Morborock da applausi: pubblico in crescita, entusiasmo per le band
Morbegno, colonia fluviale, va di scena Morborock. Nella foto gli organizzatori (Foto by Silvio Sandonini)

Morborock da applausi: pubblico in crescita, entusiasmo per le band

Obiettivo centrato dall’evento morbegnese. Note e sapori si sono incontrati in un mix vincente. «Emersa l’idea di creatività che segna la nostra filosofia»

Non cominciamo dalla musica. Il “Morbo”, lo spirito di una manifestazione fatta di cultura suonata, ma anche raccontata, dipinta e cucinata, si è diffuso in tutti i punti della Colonia fluviale di Morbegno.

Premesso che note, accordi e voci sono stati protagonisti, non solo sottofondi, sabato la sesta edizione del Morborock ha portato creatività e novità sul palco e negli altri spazi della festa promossa da Lokazione e Arci Demos. A tavola, il pubblico ha apprezzato i piatti indiani preparati dalla chef di Lokazione insieme a sei migranti del Bangladesh, assistiti dalla cooperativa Lotta contro l’emarginazione.

Inclusione a tavola, a suon di rock e sapori di mondi lontani che s’incontrano sulla riva dell’Adda. Senza dimenticare i piatti tipici valtellinesi a chilometri zero. Il pubblico non ha mancato di visitare le bancarelle di dipinti ed esperienze culturali. «Non c’è un biglietto e non si possono quantificare le presenze – hanno spiegato gli organizzatori da Lokazione -. Ma crediamo di aver assistito a un chiaro aumento del numero di visitatori e dell’apprezzamento da parte di tutte le fasce d’età di visitatori, dai bambini in su, indipendentemente dai gusti musicali dei singoli spettatori».

Dopo le minacce di pioggia che non si sono trasformate in acquazzone, sabato i primi a salire sul palco sono stati i padroni di casa, gli Afrodisiaci, band made in Morbegno che da quattro anni porta nei locali e nelle feste di paese della provincia pezzi originali dalle influenze rock e folk, ed è reduce dalla presentazione del secondo cd.
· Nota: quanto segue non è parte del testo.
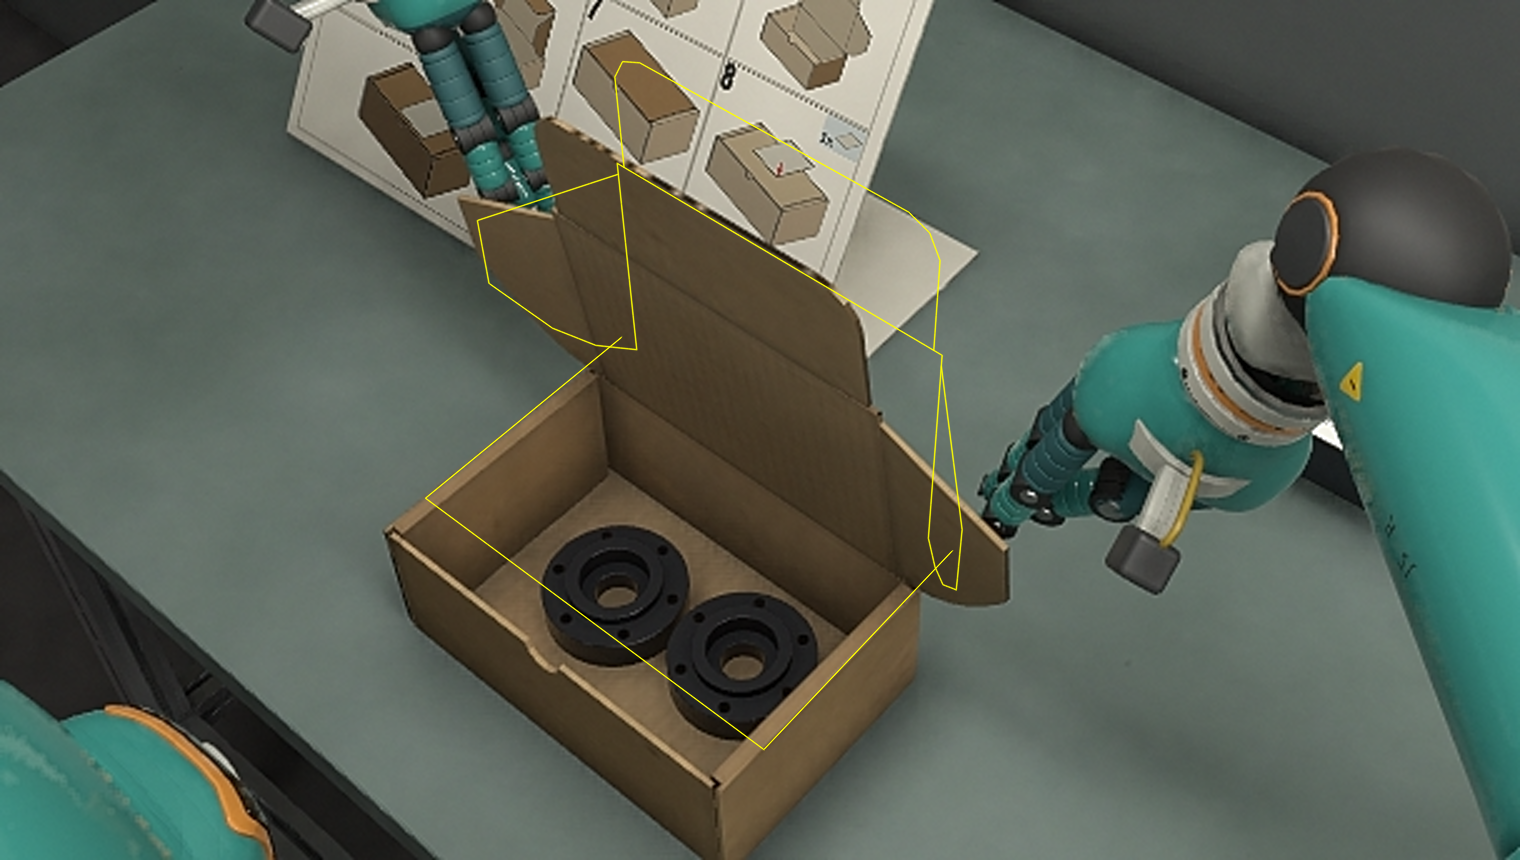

A seguire è toccato agli Psychovox - trio alternative rock dal sound ricercato -, oltre che all’energia indie-pop-rock dei Royal Bravada.

Il festival si è chiuso con gli attesi A Toys Orchestra, la band pop-rock salernitana che, con alle spalle sei album e oltre dieci anni di palcoscenico, si colloca fra le formazioni più amate dal popolo indie italiano.

«La musica è centrale, soprattutto per far emergere l’idea di creatività che segna la nostra filosofia d’azione, ma abbiamo osservato che anche tutti gli altri elementi hanno contribuito alla riuscita di quest’edizione – è il commento finale dei promotori della due giorni di concerti e molto altro -. Un esperimento dal quale ripartire in futuro per continuare a diffondere lo spirito del festival».